Magnettechnologie zur Steigerung der Effizienz von Abwasseraufbereitungsanlagen
In einer Welt mit begrenzten Ressourcen wird sauberes Wasser immer wertvoller. Daher ist die verantwortungsvolle Nutzung des vorhandenen Wassers ein weltweit vorrangiges Anliegen.
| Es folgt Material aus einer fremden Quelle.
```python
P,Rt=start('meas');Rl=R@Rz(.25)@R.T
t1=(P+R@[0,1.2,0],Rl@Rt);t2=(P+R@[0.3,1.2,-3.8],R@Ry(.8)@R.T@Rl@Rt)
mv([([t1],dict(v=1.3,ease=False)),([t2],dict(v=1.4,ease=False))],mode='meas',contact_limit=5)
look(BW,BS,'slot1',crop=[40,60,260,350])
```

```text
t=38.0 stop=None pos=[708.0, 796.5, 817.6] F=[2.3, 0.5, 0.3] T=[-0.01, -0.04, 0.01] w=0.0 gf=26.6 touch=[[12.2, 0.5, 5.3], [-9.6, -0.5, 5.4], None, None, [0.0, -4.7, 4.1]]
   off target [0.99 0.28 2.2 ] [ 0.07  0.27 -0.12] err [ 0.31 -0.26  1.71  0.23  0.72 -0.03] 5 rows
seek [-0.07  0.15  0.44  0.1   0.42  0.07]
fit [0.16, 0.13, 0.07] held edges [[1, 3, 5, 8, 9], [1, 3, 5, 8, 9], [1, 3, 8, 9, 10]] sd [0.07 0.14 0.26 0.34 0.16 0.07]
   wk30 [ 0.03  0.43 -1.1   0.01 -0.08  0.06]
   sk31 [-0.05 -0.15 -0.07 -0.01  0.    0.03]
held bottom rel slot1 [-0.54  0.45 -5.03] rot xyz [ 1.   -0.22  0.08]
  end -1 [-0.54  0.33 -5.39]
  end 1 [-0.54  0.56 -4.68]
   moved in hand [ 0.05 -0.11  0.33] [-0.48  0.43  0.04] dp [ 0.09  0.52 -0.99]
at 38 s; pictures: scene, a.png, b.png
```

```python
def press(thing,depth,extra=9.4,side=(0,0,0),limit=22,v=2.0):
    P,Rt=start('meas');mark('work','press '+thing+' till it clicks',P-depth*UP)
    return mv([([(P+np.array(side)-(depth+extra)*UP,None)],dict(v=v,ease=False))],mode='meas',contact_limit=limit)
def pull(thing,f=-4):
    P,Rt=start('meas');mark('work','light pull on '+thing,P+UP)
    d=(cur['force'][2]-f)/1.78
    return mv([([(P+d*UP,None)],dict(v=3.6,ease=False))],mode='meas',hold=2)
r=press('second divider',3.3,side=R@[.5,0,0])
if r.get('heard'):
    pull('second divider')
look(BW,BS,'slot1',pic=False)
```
Mit dem Ziel einer effizienteren Abwasseraufbereitung bietet SKF nun eine Lösung mit einem Permanentmagnetmotor und aktiven Magnetlagern, die das gesamte Verfahren umweltschonender macht.
Zusammenfassung
SKF hat als Weltmarktführer bei aktiven Magnetlagersystemen seit 1976 Pionierarbeit auf diesem Gebiet geleistet. Die bereits in der Öl- und Gasindustrie, Energiewirtschaft, Halbleiter- und Werkzeugmaschinenindustrie in zahlreichen anspruchsvollen Anwendungen eingesetzten Magnetlager verfügen über ein beträchtliches Potenzial für effizientere Lösungen in der Abwasseraufbereitung. Hochtourige PM-Motoren mit aktiven Magnetlagern bieten viele Vorteile wie einen niedrigen Wartungsbedarf, geringeren Energieverbrauch, niedrige Geräuschpegel und schmierungsfreie Lösungen und tragen so zur Senkung der Gesamtbetriebskosten bei. Die PM-Motoren und Magnetlager basieren auf bewährter Technik, die bei Kühleinrichtungen von Klimaanlagen weitverbreitet ist.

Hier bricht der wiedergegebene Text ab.